Week 99.
My toaster is temperamental.
Or so it seems. Its caprices have become unmanageable of late. It whimsically decides what electrical outlet it prefers each morning and refuses to operate in any other. It insists that Elder Advice relax and unkink its cord. Daily. And it unilaterally and inconsistently determines what “toasted” means.
I have also found it responds poorly to threats.
Largely because it is 2022, I think my toaster may be in search of its “authentic self”. Which is concerning if the result is a belief that it was never intended to toast bread. Equally alarming is the potential for the malaise to spread to Elder Advice’s other appliances and inevitably, the oven discovering its “authentic self” is not self cleaning. In the meantime, my doctor is understandably worried that I am lack toast intolerant.
Sources claiming to be authoritative trumpet that your “authentic self” is who you truly are, regardless of such things as your occupation and the influence of others, and free of the alleged tyranny of their views of you. A supposedly “honest” representation of yourself.
Now if being my “authentic self” really means not caring what others think of me, assuming that includes what I think of “authentic selves”, Elder Advice is entirely on board.
But alas, it does not.
Whenever Elder Advice had to listen to someone in the 1970s blather on about how they needed to go off to “find” themselves, he always secretly hoped they would. Immediately. And never return. While that nonsense subsided by the largely horrible 1980s, awful ideas always seem to return with a vengeance - like bellbottoms and collaterized debt obligations. Now the journey to “find” yourself is apparently one that can be undertaken without the requirement of movement. Right here. In front of the rest of us.
Shoot me now.
Talk of “authentic selves” arises because Elder Advice was recently required to fill out a survey. This one specifically inquired: “Do you feel you can bring your authentic self to work?” Needless to say, among many other things, my self - “authentic” or not - loathes surveys.
Otherwise, Elder Advice knows this “authentic self” business is part and parcel of the despicable modern cult of self obsession – that everything, always, is all about “you”. Because, apparently, the “real you” can be detached from your family and friends and everyone else who influences you, and has nothing to do with what you do for a living or otherwise. Because, apparently, you can untangle yourself from all the intricate and largely laudable connections you have made with people, places and things - the connections that, Elder Advice quietly suggests, make you … you. And because, apparently, you should want to.
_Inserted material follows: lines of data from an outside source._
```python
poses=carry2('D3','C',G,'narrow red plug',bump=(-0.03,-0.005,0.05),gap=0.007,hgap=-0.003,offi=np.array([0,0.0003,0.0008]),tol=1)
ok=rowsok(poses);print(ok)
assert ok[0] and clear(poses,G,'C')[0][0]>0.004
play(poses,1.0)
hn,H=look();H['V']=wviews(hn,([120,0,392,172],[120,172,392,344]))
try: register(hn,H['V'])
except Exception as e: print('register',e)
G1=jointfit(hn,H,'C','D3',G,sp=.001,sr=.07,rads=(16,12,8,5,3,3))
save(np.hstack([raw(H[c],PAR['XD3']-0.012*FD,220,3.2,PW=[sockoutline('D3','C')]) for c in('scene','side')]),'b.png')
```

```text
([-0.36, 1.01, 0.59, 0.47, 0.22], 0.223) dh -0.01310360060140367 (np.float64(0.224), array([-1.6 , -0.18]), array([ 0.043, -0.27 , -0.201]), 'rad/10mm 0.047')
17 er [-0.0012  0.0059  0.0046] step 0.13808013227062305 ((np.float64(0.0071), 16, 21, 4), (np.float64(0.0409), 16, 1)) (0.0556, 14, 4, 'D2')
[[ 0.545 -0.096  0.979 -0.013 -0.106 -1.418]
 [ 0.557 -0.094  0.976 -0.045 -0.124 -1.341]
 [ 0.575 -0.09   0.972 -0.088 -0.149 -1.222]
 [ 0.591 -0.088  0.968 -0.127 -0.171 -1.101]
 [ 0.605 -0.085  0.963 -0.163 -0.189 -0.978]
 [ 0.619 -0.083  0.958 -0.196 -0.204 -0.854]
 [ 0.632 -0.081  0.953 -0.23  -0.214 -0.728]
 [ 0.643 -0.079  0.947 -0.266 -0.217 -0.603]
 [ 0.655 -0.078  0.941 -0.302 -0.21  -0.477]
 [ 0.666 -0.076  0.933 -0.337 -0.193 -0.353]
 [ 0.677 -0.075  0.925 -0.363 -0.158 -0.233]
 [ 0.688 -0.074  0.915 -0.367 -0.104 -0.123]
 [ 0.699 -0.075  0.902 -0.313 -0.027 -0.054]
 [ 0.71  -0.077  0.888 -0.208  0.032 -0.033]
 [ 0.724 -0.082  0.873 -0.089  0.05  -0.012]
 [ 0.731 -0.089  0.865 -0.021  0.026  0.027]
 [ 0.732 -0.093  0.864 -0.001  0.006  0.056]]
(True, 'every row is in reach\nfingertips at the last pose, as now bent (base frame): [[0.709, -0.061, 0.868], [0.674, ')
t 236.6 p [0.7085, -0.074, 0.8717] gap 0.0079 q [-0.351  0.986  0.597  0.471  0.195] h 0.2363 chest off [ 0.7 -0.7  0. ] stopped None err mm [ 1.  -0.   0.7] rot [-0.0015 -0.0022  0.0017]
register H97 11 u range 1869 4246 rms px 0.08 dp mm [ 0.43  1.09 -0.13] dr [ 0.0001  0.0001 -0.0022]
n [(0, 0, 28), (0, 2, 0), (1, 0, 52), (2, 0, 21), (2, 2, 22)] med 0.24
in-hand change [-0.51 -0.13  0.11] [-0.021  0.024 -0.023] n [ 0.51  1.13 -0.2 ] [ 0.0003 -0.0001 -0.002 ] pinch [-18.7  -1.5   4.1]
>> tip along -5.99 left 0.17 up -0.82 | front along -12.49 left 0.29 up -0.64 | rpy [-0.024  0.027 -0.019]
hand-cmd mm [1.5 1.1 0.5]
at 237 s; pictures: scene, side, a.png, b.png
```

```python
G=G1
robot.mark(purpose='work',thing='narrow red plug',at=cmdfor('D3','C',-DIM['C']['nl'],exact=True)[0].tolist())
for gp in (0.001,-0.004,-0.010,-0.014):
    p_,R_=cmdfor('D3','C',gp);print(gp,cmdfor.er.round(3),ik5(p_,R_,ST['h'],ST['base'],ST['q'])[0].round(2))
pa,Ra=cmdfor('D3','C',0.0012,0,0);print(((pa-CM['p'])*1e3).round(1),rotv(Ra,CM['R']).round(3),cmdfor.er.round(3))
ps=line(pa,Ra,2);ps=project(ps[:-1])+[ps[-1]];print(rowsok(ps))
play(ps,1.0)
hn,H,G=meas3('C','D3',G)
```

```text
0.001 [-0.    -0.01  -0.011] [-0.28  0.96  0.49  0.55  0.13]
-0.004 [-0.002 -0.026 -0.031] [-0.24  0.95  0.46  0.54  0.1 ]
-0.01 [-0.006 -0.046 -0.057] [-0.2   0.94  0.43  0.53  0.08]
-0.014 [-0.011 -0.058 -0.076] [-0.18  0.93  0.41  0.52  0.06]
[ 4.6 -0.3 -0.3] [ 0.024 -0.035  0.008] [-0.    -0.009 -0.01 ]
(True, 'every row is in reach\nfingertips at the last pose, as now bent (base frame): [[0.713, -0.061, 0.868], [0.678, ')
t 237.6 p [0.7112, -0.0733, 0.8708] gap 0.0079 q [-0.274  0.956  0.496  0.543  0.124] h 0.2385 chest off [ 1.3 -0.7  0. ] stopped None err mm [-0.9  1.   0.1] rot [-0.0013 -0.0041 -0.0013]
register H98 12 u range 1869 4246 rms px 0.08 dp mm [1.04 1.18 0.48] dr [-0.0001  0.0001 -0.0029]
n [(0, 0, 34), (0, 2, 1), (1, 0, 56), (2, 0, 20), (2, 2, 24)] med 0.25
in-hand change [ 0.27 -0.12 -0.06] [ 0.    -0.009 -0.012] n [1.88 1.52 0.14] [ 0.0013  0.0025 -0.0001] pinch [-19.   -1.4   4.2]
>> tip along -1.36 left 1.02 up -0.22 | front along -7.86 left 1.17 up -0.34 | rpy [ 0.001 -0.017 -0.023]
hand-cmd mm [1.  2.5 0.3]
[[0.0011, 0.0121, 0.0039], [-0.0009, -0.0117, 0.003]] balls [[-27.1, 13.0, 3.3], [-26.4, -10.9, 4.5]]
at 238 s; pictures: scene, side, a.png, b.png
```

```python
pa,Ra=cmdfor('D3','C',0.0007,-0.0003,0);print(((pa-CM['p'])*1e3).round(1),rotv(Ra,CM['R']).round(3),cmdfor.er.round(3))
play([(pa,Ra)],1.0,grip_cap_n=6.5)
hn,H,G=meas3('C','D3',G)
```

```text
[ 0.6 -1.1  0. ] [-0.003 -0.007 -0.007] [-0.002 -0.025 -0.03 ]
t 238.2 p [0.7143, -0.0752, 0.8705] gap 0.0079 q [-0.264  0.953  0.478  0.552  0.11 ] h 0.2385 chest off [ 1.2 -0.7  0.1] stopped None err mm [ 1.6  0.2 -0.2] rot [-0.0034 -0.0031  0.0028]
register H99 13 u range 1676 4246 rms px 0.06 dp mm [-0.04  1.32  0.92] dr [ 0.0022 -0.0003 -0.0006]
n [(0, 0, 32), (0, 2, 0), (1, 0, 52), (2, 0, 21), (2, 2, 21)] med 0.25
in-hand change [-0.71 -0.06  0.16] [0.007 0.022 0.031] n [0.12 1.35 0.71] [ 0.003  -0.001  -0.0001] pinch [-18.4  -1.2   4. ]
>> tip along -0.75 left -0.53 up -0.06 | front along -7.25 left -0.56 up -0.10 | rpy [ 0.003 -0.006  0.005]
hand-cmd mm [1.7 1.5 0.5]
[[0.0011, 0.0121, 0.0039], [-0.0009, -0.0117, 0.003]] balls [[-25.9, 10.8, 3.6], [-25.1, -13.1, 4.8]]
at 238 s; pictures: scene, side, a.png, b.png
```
Perhaps, Elder Advice speculates, if people did not spend so much time arduously constructing on line mythologies - chronically happy, successful, imaginary avatars of themselves on their social media accounts - there would be no perceived need to deconstruct them in public.
Anyway, one thing is certain: assuming you can strip yourself down to your self-important essence, no one other than psychiatrists will want to talk to you. And they will insist on being paid to do it.
As for littering workplaces with “authentic selves”, that will only trigger a pandemic of ergasiophobia - the debilitating fear of going to work - among the rest of us. Unless your “authentic self” is self-employed, Elder Advice implores, please bring only your work self - your selfless self - to work. If the “real you” is not focused on providing the services for which you are paid, ask that self-serving self to remain at home between 9 and 5, or whatever your work hours are. And if that self is too immature to be left alone, please put a snug, opaque lid on it until you are both in some place other than the workplace. Some place in which, you are both certain, I am not.
This will avoid the predictable consequences that even advocates of self indulgence are belatedly acknowledging. Like “floodlighting”: the act of oversharing personal details with others in the workplace. Who, those advocates say, “aren’t ready for it”, but who, Elder Advice suggests: “do not want to, and should not have to, deal with it, especially when they are supposed to be working”. And “voluntelling”: when minority group members are cajoled into openly sharing and feel obligated to relive past traumas for those who think they are helping the disadvantaged be “seen.” These and other outcomes of “authenticity” have led one “authentic self”-promoter to finally caution: “Rather than using the workplace as a forum for self-expression, perhaps a more helpful strategy is shifting that energy to helping employees end the workday on time. This empowers employees to feel energized in accomplishing their common work goals and frees up time to be themselves outside the workplace.”
Right. Perhaps with their friends and family rather than their co-workers. The way people have conducted themselves for some time. The last several thousand years, anyway.
Elder Advice? It’s just a thought, but should not our aim be to reduce the number of people who agonize on their death beds: Who is the world going to revolve around now?
… Does anyone else smell burnt toast?